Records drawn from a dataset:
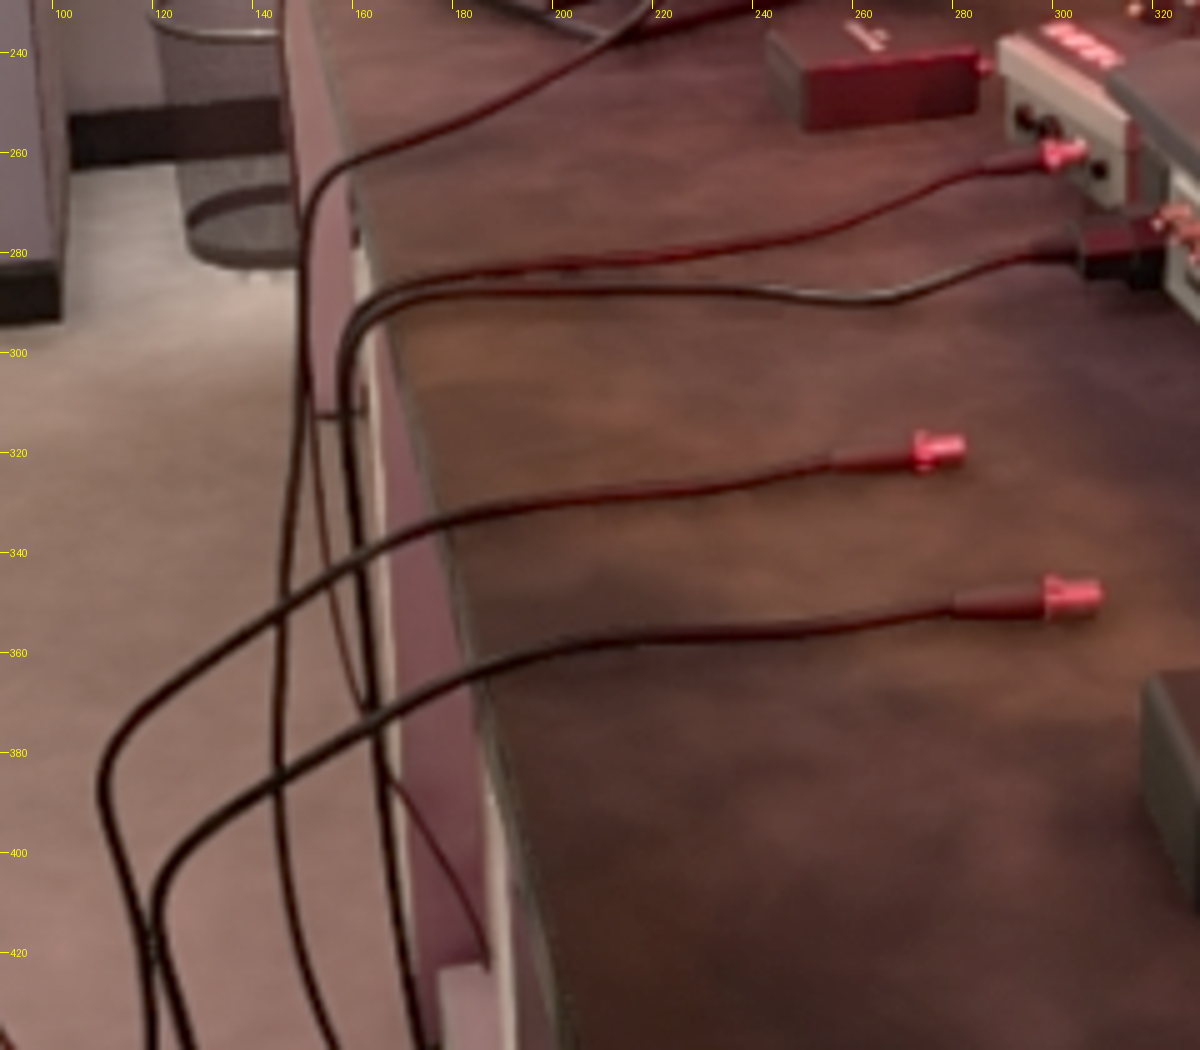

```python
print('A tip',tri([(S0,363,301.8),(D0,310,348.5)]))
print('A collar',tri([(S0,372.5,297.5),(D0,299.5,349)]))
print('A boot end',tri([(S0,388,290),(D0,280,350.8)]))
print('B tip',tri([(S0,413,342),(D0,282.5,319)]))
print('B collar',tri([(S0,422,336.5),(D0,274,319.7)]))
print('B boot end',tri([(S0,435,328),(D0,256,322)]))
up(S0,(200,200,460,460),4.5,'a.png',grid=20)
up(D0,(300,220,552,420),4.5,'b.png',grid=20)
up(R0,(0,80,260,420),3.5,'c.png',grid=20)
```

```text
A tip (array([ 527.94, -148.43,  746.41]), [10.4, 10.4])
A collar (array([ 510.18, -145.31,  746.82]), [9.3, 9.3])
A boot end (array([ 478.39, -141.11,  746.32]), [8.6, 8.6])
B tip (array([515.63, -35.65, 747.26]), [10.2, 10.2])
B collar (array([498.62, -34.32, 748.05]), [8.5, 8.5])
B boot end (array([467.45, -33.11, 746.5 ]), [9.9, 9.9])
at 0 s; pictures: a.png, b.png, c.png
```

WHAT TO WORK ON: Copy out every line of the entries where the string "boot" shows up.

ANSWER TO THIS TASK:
print('A boot end',tri([(S0,388,290),(D0,280,350.8)]))
print('B boot end',tri([(S0,435,328),(D0,256,322)]))
A boot end (array([ 478.39, -141.11,  746.32]), [8.6, 8.6])
B boot end (array([467.45, -33.11, 746.5 ]), [9.9, 9.9])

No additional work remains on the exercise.